No scripture ever tells believers that Mary is “the Mother of God”. She is the human birth giver of Jesus’ human body. He is the incarnation of Almighty God, as we read in John chapter 1, “In the beginning was the WORD, and the WORD was made flesh and dwelled among us. All things were made by Him and without Him was not anything made that was made.”
As a former Roman Catholic, I have seen the truth and it sets me free. Jesus is the way, the truth and the life and no one comes to the Father but through Him. This is NOT Catholic-bashing. It is trying to speak the truth in love.
How does the word Honor change anything? I ask many people I honor to pray for me, why not the Mother of God?
And where does anyone say that Mary is “subordinate” to Jesus?
It is a sign of respect.
Why wouldn’t I respect my mother’s wishes even though I’m in my 40’s and have children of my own?
It’s a sign of respect. A sign of Honor, as in “Honor your father and mother”

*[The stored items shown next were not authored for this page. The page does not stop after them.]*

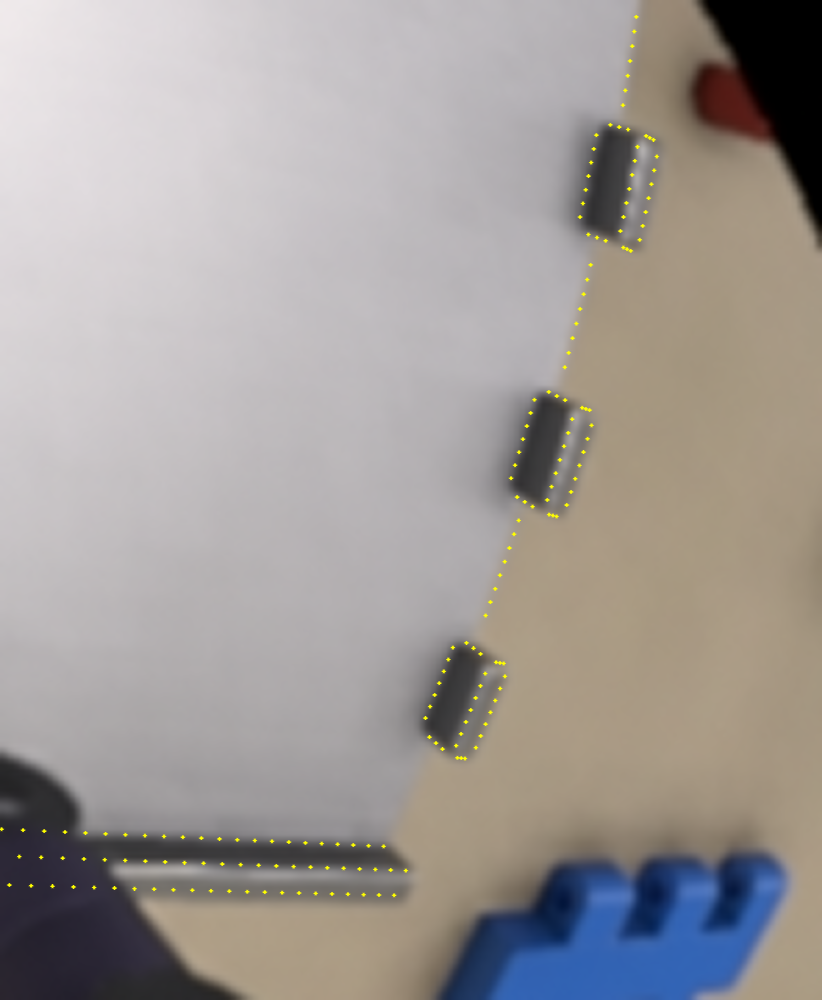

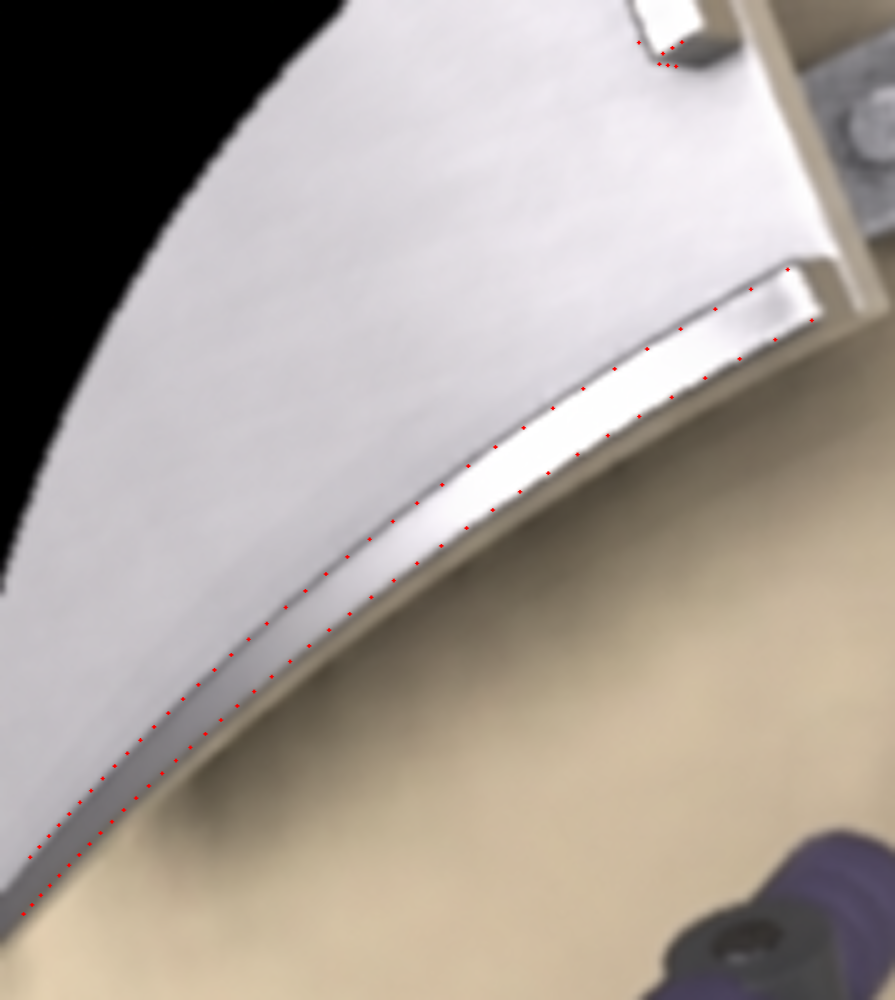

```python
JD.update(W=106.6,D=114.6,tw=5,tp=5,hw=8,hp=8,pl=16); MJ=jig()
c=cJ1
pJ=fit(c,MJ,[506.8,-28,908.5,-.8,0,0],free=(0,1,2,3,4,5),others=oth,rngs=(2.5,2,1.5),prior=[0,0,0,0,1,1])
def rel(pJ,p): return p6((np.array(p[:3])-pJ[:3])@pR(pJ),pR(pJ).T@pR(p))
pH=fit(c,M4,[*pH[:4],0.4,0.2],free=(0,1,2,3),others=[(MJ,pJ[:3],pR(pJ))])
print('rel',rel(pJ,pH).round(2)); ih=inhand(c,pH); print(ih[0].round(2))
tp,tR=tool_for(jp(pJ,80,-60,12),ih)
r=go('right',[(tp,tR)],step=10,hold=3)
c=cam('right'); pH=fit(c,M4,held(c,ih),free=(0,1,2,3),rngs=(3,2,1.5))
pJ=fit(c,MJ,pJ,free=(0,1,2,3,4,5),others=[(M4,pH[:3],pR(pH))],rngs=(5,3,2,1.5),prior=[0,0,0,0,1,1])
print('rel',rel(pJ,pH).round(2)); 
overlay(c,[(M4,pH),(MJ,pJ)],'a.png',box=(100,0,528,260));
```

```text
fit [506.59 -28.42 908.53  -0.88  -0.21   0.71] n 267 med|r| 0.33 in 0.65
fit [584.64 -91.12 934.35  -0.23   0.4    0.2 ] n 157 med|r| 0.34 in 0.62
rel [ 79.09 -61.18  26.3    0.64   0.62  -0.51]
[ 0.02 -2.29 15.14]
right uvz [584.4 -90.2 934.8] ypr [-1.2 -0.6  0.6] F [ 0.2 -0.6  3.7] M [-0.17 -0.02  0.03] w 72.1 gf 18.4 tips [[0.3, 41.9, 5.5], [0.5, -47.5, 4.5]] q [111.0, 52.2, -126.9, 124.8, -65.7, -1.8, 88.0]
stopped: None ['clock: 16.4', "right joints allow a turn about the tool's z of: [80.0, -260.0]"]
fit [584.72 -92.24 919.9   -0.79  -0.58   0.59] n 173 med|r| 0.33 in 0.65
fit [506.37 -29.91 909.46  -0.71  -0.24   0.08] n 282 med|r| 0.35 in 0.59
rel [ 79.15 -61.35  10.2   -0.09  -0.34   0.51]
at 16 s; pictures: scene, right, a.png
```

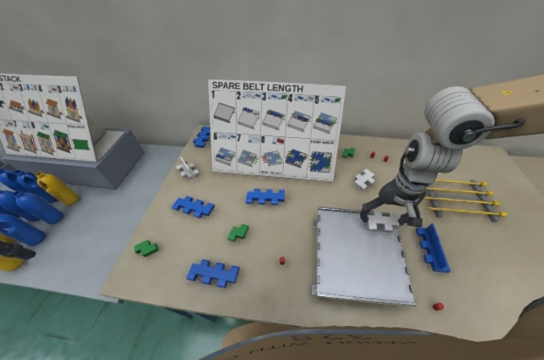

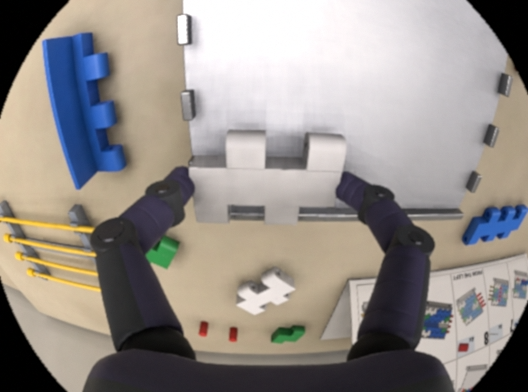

Hail Mary full of grace, the Lord art with thee, Bless art thou among women, And blessed is the fruit of thy womb Jesus. {Luke, I, 28}
Would that be from Luke 1:
"28 And coming in, he said to her, "Greetings, favored one! The Lord is with you."
John 2
he obeyed his mother’s direction at Cana
>>It is trying to speak the truth in love.<<
Make that “speaking YOUR truth”.
My truth is different.
“She was indeed blessed AMONG women, not ABOVE women.”
Really? But you say:
“...the angel announced to Mary her chosen status to bear the Messiah. “
She was the ONLY women so Blessed, NO?
How is that particular, singular and Most Holy Blessing NOT “ABOVE {other} women”?
Why? Because of all the young women who have ever been born, she was chosen by God for the birth of Jesus. That sounds pretty special to me! She was blessed!
But where do you derive an eternal ministry out of that?
In the 1984 New International Version translation, yes - http://bible.cc/luke/1-28.htm - but that is a very new, controversial and certainly not TRADITIONAL translation.
See http://en.wikipedia.org/wiki/Today’s_New_International_Versionfor comments like “It is explicitly Protestant like its predecessor;...” and the very simple and obvious issue of gender confusion. Modernists love this translation - I know that many denominations do not.
It says, "And he went down with them and came to Nazareth and was submissive to them."
When he was 12, he "was submissive to them". "Was" is past tense, not future.